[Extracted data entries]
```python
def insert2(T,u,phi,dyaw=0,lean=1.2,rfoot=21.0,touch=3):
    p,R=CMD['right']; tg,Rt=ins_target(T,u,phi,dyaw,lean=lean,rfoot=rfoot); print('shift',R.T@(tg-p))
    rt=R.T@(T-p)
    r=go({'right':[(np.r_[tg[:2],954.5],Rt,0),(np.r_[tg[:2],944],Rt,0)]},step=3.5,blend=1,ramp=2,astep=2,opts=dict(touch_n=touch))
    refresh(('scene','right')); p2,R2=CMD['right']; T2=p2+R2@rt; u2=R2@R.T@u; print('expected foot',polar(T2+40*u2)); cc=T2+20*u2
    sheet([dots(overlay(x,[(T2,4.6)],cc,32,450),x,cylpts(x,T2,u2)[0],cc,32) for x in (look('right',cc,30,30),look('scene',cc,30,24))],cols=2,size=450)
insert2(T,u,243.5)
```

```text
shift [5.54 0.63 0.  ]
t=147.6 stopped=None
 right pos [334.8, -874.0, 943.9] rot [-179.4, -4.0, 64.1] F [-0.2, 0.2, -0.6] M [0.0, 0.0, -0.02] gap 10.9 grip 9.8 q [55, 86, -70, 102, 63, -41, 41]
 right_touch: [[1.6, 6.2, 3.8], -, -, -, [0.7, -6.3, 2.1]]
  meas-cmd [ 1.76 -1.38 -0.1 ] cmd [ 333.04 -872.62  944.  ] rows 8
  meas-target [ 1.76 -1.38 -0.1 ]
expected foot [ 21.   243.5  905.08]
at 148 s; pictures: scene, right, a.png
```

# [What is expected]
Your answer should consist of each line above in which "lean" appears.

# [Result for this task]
def insert2(T,u,phi,dyaw=0,lean=1.2,rfoot=21.0,touch=3):
    p,R=CMD['right']; tg,Rt=ins_target(T,u,phi,dyaw,lean=lean,rfoot=rfoot); print('shift',R.T@(tg-p))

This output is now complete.